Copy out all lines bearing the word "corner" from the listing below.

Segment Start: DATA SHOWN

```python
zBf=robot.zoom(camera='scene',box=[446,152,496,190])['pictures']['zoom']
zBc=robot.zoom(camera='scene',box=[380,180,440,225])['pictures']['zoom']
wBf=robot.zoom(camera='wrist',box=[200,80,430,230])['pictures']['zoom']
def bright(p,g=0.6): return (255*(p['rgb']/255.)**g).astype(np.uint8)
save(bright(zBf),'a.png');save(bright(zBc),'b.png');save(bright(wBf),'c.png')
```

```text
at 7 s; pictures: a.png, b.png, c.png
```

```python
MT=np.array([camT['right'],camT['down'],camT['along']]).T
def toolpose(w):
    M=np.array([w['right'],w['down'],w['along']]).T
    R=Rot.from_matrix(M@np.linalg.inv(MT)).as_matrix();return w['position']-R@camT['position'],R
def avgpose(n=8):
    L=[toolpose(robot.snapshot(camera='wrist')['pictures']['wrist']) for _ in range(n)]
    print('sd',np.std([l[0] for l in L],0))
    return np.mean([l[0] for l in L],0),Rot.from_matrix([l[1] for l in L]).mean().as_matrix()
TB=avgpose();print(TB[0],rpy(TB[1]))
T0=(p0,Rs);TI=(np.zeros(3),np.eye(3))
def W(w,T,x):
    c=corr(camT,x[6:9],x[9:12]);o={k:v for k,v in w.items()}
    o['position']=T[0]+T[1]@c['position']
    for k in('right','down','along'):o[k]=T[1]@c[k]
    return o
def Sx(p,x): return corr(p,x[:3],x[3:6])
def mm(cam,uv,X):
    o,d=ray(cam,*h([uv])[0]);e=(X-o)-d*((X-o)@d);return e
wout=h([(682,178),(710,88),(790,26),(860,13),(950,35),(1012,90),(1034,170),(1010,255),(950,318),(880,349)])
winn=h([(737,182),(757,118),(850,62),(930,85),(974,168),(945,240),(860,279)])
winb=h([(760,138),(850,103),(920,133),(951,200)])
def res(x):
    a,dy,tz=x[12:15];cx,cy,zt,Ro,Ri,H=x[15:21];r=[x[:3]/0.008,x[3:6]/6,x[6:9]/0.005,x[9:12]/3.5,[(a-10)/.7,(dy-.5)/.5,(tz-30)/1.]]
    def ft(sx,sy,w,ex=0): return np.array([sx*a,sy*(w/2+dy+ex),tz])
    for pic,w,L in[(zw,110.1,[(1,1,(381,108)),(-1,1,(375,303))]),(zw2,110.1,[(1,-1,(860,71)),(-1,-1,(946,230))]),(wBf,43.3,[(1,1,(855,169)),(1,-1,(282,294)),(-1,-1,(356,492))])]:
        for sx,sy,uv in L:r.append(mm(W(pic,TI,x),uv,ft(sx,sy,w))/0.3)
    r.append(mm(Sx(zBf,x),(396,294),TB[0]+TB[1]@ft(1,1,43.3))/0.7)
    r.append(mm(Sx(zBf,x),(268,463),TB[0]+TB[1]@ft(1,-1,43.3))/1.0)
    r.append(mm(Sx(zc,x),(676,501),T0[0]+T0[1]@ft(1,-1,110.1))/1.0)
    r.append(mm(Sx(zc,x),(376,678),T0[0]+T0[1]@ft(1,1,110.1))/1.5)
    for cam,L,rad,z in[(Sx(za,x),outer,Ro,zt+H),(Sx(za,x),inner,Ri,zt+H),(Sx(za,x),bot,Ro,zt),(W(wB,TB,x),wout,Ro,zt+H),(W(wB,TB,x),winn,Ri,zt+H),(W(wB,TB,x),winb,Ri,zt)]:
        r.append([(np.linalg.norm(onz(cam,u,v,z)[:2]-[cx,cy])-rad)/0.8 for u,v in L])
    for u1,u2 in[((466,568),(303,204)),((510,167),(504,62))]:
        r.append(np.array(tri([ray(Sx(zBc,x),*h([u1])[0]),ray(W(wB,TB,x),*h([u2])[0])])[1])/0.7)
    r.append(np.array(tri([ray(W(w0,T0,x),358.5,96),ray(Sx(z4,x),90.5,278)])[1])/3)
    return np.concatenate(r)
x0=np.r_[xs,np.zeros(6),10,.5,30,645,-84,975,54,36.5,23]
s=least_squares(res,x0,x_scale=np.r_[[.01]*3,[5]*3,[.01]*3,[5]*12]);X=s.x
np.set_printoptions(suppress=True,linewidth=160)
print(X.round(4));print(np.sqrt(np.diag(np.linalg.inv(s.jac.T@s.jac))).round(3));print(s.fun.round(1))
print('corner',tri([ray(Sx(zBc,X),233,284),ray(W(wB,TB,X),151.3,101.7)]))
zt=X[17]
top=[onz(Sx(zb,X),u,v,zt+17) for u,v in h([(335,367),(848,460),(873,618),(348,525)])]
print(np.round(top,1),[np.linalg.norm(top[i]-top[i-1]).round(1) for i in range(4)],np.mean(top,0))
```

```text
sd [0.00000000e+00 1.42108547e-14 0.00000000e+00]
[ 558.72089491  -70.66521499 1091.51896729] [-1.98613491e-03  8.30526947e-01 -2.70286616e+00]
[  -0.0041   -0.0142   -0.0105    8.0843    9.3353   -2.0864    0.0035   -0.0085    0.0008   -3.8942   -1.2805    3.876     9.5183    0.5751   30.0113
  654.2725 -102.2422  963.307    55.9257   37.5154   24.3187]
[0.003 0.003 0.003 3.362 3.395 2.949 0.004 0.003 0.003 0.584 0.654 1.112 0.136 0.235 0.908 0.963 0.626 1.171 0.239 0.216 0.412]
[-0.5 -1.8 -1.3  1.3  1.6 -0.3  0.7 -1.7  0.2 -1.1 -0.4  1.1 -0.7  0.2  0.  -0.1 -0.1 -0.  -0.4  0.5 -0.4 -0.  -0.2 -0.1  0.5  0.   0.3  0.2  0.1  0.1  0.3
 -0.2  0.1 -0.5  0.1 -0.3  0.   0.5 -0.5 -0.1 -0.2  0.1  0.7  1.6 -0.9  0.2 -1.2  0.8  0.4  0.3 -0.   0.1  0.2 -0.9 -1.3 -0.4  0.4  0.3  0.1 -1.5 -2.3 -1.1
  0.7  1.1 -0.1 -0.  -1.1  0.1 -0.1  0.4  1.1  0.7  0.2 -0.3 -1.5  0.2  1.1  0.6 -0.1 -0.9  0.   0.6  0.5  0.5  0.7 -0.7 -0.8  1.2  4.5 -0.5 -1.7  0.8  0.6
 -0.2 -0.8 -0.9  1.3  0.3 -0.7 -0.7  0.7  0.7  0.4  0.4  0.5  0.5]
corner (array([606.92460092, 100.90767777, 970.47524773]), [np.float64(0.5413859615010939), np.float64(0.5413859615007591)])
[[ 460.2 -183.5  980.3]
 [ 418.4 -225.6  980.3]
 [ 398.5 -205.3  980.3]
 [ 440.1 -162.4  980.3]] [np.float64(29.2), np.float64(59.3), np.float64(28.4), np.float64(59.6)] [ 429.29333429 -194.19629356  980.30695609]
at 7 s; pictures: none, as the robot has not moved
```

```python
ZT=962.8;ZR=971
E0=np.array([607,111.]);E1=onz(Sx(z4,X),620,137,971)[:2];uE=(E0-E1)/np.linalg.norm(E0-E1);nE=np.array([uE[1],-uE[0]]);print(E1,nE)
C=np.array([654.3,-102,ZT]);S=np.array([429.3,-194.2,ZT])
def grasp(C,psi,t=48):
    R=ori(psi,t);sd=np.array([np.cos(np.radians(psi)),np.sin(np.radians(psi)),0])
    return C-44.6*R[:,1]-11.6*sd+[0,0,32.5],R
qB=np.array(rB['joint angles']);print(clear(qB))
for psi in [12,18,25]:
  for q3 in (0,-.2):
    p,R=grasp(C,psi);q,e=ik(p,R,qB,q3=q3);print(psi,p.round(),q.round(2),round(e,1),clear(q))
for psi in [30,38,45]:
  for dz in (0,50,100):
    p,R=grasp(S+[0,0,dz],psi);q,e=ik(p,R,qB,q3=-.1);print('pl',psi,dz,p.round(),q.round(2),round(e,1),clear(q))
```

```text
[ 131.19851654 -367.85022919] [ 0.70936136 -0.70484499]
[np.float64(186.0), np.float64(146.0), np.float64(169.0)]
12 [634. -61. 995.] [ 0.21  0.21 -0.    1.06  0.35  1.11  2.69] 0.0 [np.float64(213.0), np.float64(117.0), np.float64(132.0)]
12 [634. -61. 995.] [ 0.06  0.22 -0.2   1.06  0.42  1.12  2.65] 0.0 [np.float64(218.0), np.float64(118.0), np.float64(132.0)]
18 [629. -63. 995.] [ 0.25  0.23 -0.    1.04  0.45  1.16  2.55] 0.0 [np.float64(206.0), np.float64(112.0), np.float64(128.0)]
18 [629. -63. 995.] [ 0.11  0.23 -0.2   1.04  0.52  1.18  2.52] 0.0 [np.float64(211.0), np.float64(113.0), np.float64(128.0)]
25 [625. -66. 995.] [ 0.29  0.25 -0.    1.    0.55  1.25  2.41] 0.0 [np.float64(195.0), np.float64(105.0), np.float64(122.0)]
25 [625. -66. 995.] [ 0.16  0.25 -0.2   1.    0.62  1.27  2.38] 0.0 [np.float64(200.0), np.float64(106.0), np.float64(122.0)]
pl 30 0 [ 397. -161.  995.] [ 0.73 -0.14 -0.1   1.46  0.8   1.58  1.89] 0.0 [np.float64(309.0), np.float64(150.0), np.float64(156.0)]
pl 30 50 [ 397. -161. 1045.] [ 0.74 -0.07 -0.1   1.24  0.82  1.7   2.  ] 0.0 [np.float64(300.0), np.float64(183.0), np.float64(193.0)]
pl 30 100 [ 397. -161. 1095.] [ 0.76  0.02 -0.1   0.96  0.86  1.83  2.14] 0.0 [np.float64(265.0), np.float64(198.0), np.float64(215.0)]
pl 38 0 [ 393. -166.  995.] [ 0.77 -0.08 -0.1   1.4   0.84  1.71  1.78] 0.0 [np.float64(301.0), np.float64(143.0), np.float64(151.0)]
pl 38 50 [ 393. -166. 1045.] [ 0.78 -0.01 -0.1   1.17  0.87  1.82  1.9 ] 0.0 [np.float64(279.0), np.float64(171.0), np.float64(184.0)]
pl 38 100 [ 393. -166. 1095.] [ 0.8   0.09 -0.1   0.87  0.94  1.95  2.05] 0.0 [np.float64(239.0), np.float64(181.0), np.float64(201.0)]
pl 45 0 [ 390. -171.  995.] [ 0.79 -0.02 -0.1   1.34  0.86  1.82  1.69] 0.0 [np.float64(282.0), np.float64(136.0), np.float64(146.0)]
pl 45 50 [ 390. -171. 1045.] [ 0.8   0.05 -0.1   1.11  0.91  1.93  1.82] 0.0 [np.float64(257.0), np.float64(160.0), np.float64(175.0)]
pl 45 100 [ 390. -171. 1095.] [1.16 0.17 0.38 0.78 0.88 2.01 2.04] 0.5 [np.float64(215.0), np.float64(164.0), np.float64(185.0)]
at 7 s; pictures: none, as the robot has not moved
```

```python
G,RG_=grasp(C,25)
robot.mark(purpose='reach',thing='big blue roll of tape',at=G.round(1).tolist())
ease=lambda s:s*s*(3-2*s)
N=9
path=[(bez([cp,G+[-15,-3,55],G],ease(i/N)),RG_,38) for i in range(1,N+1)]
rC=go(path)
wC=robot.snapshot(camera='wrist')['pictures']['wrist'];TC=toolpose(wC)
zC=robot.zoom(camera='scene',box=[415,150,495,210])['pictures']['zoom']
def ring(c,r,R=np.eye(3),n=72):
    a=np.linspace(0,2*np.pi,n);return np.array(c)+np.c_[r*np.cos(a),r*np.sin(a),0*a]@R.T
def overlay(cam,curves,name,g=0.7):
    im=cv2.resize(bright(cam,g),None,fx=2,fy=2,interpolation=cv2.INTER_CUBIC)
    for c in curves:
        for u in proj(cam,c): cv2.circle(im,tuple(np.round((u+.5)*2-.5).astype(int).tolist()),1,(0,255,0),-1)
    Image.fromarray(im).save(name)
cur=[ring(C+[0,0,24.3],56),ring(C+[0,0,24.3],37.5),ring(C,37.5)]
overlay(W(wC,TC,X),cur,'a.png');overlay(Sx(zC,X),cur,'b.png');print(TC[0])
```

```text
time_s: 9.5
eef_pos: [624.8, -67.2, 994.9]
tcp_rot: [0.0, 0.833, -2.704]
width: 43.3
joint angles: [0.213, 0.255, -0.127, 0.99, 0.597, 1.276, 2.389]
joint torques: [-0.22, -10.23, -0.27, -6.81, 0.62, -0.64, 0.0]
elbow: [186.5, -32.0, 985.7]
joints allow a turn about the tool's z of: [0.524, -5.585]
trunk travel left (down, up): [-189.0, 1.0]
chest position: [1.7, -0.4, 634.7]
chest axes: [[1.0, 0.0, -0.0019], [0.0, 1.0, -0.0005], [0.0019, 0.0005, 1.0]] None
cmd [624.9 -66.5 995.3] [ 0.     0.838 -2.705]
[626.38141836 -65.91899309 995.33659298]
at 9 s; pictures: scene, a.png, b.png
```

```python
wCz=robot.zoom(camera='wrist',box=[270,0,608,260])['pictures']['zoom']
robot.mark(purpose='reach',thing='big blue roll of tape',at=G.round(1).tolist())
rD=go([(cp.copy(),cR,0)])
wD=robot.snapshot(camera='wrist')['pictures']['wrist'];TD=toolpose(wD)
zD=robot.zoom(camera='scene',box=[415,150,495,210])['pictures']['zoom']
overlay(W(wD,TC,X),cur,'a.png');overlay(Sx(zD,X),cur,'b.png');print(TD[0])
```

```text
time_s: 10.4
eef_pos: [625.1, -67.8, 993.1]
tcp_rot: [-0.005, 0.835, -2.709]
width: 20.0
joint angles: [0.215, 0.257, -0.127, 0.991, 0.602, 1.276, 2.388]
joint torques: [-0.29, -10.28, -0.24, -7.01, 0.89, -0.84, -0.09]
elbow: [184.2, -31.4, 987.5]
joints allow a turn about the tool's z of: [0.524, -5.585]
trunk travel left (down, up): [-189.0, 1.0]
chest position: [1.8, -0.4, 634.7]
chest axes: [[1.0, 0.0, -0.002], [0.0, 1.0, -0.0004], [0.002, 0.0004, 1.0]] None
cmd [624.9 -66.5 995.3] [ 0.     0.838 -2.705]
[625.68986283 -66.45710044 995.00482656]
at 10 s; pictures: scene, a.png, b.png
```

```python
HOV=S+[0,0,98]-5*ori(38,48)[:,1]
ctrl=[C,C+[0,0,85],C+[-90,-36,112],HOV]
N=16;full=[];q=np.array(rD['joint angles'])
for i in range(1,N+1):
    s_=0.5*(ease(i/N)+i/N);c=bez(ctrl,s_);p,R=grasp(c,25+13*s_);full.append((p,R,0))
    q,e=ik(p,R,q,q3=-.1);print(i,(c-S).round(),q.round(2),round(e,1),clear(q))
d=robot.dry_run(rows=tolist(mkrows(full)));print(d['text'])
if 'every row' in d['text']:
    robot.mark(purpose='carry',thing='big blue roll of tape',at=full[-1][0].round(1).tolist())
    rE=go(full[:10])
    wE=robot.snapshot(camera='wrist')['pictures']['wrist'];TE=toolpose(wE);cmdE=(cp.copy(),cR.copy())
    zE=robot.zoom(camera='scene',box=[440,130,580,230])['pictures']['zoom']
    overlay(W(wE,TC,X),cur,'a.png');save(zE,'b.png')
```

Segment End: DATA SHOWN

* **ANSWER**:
print('corner',tri([ray(Sx(zBc,X),233,284),ray(W(wB,TB,X),151.3,101.7)]))
corner (array([606.92460092, 100.90767777, 970.47524773]), [np.float64(0.5413859615010939), np.float64(0.5413859615007591)])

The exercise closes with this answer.